Scientists have described what they say is the first known fossil of a four-legged snake. The limbs of the 120-or-so-million-year-old, 20-centimeter-long creature are remarkably well preserved and end with five slender digits that appear to have been functional. Thought to have come from Brazil, the fossil would be one of the earliest snakes found, suggesting that the group evolved from terrestrial precursors in Gondwana, the southern remnant of the supercontinent Pangaea. But although the creature’s overall body plan—and indeed, many of its individual anatomical features—is snakelike, some researchers aren’t so sure that it is a part of the snake family tree.
The team’s scientific interpretation may be the least controversial aspect of the discovery, which they report online today in Science. The specimen’s provenance seems to be murkier than the silty waters that once buried its carcass. Whereas the team’s analyses strongly suggest the fossil came from northeastern Brazil, details of when it was unearthed and how it eventually ended up in the German museum where it now resides remain a mystery. Those details matter to many researchers and especially to some from Brazil, because it’s been illegal to export fossils from that nation since 1942.
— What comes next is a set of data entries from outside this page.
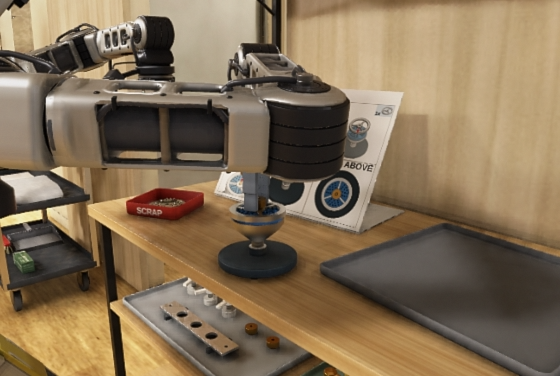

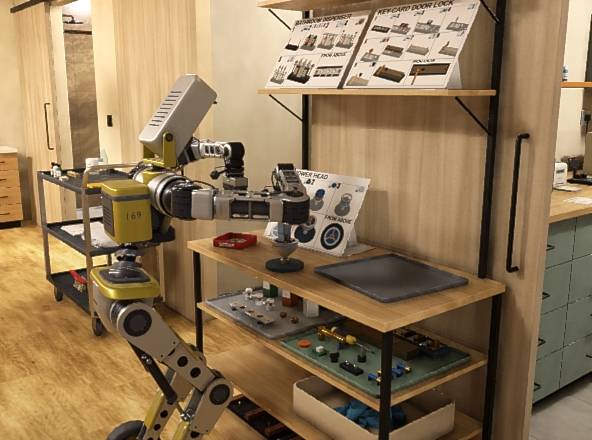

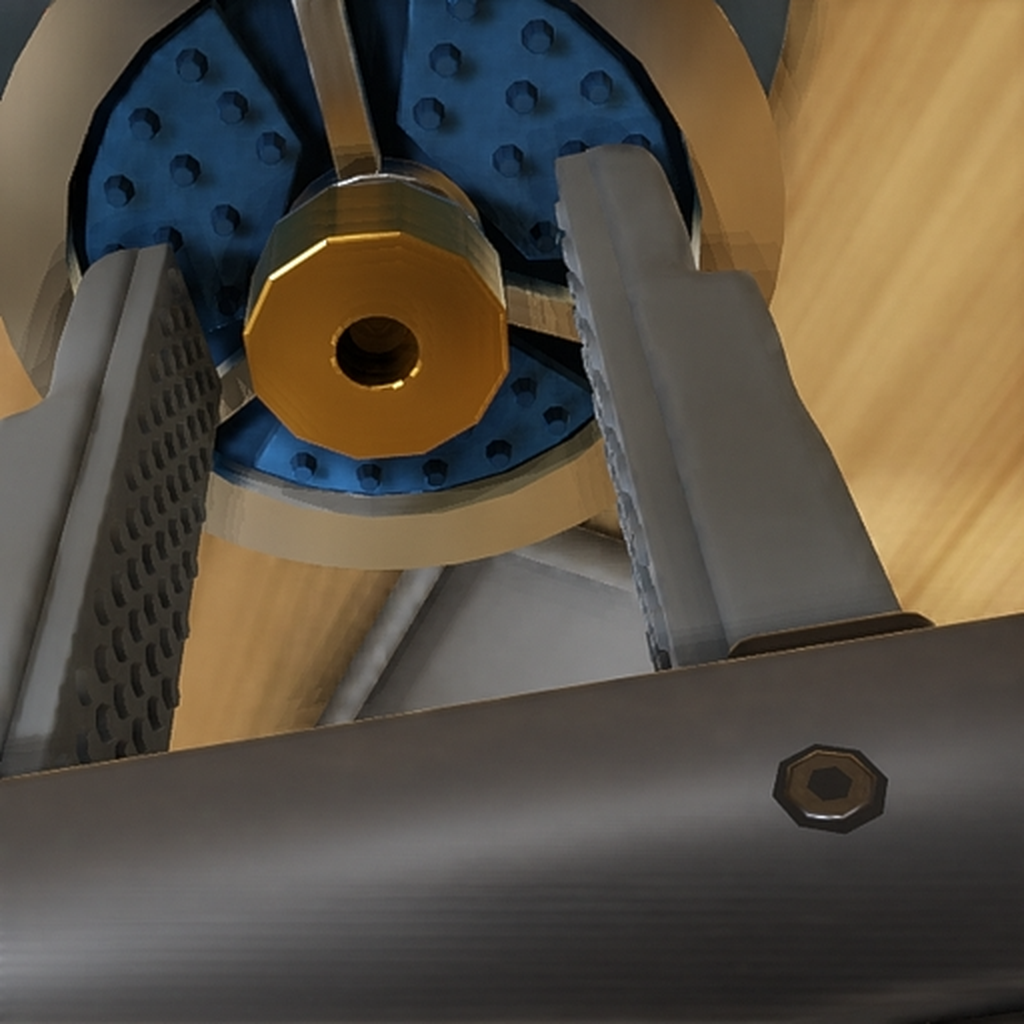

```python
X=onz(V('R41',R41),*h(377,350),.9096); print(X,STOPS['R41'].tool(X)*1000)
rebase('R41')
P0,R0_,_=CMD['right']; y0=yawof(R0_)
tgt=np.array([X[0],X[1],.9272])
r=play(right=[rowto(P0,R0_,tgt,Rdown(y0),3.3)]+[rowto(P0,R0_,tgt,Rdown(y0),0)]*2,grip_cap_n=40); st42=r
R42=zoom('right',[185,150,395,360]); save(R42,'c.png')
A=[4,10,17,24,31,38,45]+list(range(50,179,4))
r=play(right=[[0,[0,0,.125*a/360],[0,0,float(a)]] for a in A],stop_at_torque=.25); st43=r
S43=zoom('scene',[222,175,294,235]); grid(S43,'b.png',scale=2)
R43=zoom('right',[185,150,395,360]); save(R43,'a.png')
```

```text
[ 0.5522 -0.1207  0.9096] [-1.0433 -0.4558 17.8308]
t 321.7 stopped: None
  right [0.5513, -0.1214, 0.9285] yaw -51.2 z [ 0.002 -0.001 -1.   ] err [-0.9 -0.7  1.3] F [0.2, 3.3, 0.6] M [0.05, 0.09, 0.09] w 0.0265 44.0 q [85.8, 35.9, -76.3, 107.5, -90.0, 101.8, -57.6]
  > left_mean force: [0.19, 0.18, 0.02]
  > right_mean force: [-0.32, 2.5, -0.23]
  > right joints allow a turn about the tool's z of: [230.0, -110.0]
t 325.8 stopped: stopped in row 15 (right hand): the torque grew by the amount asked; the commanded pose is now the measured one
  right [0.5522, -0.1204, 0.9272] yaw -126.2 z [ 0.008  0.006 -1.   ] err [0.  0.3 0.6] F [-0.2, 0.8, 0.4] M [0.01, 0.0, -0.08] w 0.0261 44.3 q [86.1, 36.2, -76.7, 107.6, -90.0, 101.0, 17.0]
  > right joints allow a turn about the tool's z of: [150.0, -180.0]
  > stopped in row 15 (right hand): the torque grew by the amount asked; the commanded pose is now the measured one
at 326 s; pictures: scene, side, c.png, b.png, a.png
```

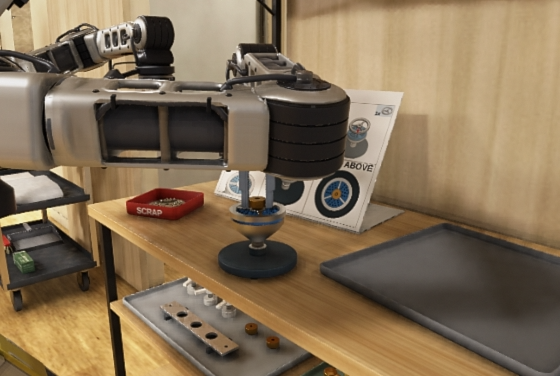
Aptly, the new species has been dubbed Tetrapodophis amplectus. The genus name, in Greek, means “four-footed serpent.” (Previously, fossils of creatures considered to be protosnakes have only sported one set of limbs, usually hindlimbs.) The species name amplectus, which comes from Latin, means “embracing” and refers to the creature’s flexibility and presumed ability to wrap tightly around its prey. The front part of the fossil—which appears to be complete and has all bones in their original, lifelike arrangement—lies in a tight coil, a demonstration of the animal’s extreme limberness, says Nicholas Longrich, a vertebrate paleontologist at the University of Bath in the United Kingdom and co-author of the new study. Besides the tiny limbs, the specimen sports a skull the size of a human fingernail, 160 spinal vertebrae, and 112 vertebrae in the tail.
The fossil had resided in a private collection for several decades before it gained the attention of team member David Martill of the University of Portsmouth. He stumbled across the specimen during a field trip with students to Museum Solnhofen in Germany. No notes about when or where it was collected are available, the researchers say. But certain characteristics of the limestone that entombed the fossil, as well as the distinct orange-brown color of the bones themselves, strongly suggest it came from a particular area of northeastern Brazil, Longrich says. The sediment that became those rocks accumulated in calm waters on the floor of a lake or a lagoon sometime between 113 million and 126 million years ago, he notes.
Regarding the legality of the fossil’s collection or export from its presumed home country, Martill says “Who knows how the fossil came from Brazil”? Furthermore, he notes, to assert that the fossil was collected illegally a person would need to ascertain when it was unearthed. But such questions are irrelevant to the fossil’s scientific significance, Martill maintains. “Personally I don’t care a damn how the fossil came from Brazil or when,” he says.
Many features of Tetrapodophis point to its snakiness. Among squamates, the group of reptiles that also includes lizards, only snakes have more than 150 spinal vertebrae, the researchers note. The creature’s teeth are pointy and slightly curved. Also, the fossil includes some scales that stretch across the full width of the belly, a trait known only in snakes. The dramatically reduced size of the creature’s limbs, as well as a cylindrical rather than a flattened tail, suggest that snakes evolved from terrestrial animals that burrowed, not from marine creatures as some researchers have proposed, Longrich says.